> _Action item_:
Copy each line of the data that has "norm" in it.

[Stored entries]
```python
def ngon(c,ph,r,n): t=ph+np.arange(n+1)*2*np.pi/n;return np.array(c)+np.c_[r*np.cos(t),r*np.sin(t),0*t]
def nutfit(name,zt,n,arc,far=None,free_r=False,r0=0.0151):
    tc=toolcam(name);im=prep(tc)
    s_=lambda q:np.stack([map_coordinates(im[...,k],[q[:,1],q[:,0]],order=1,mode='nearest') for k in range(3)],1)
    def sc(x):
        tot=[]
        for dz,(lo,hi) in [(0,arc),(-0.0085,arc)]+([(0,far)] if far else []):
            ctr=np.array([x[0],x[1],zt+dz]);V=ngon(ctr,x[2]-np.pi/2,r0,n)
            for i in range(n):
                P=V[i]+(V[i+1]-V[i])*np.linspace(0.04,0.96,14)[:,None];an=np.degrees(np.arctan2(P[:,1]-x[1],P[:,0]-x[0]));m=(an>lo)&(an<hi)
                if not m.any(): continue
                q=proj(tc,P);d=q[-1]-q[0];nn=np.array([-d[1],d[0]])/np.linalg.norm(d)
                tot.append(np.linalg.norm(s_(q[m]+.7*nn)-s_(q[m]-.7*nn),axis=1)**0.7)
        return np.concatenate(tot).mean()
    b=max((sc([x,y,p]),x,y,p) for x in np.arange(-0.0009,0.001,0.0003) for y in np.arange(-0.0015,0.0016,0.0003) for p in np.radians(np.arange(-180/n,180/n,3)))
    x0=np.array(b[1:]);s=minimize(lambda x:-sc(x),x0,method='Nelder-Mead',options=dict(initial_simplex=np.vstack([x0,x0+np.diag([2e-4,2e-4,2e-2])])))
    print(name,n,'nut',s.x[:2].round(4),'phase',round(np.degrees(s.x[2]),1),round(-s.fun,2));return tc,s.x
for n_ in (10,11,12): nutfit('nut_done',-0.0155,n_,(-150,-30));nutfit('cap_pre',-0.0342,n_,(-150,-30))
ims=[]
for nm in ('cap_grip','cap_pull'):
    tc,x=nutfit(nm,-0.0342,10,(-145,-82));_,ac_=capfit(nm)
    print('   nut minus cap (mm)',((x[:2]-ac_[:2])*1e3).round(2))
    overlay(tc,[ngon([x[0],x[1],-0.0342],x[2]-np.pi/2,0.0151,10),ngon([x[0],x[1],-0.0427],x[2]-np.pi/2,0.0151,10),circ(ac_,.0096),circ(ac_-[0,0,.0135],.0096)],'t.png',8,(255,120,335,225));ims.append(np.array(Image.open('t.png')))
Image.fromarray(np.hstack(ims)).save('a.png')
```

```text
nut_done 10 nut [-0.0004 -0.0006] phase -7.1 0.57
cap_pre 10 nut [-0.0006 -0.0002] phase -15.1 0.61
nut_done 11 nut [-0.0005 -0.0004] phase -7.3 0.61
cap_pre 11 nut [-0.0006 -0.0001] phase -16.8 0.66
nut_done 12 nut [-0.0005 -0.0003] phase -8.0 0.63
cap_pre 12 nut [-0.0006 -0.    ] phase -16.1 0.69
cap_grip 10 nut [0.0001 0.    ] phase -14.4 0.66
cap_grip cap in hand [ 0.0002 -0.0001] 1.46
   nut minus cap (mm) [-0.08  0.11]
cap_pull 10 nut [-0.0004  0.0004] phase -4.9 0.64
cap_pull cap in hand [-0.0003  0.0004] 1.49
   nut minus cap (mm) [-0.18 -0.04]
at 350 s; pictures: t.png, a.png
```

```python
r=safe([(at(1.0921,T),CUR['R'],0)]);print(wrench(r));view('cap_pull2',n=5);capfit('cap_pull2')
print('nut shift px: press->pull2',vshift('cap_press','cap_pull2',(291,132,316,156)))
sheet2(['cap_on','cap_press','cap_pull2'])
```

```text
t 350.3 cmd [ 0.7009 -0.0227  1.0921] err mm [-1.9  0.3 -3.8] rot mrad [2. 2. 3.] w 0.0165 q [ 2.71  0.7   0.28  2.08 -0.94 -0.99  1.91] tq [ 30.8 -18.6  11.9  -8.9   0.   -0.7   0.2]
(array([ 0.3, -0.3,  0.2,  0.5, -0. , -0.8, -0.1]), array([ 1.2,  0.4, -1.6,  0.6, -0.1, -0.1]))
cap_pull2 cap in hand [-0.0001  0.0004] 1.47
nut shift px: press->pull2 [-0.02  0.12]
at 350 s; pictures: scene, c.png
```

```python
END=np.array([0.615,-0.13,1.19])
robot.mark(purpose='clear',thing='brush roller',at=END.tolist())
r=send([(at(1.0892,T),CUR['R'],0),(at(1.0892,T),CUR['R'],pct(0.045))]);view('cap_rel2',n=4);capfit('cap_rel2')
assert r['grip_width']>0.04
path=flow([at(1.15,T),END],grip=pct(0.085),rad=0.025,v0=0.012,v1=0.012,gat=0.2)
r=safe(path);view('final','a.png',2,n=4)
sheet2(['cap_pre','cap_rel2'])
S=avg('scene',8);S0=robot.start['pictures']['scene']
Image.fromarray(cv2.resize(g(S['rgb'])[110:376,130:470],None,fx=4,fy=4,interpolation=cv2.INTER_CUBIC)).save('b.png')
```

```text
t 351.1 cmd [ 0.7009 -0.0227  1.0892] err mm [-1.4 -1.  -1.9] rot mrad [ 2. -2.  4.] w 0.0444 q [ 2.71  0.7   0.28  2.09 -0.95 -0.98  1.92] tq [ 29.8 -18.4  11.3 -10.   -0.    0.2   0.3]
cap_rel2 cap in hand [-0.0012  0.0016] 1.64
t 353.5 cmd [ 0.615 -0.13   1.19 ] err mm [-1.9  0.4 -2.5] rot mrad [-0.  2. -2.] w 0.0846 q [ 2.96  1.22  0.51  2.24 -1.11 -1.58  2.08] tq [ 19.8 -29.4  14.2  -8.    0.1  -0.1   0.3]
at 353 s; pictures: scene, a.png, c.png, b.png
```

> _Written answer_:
                q=proj(tc,P);d=q[-1]-q[0];nn=np.array([-d[1],d[0]])/np.linalg.norm(d)
                tot.append(np.linalg.norm(s_(q[m]+.7*nn)-s_(q[m]-.7*nn),axis=1)**0.7)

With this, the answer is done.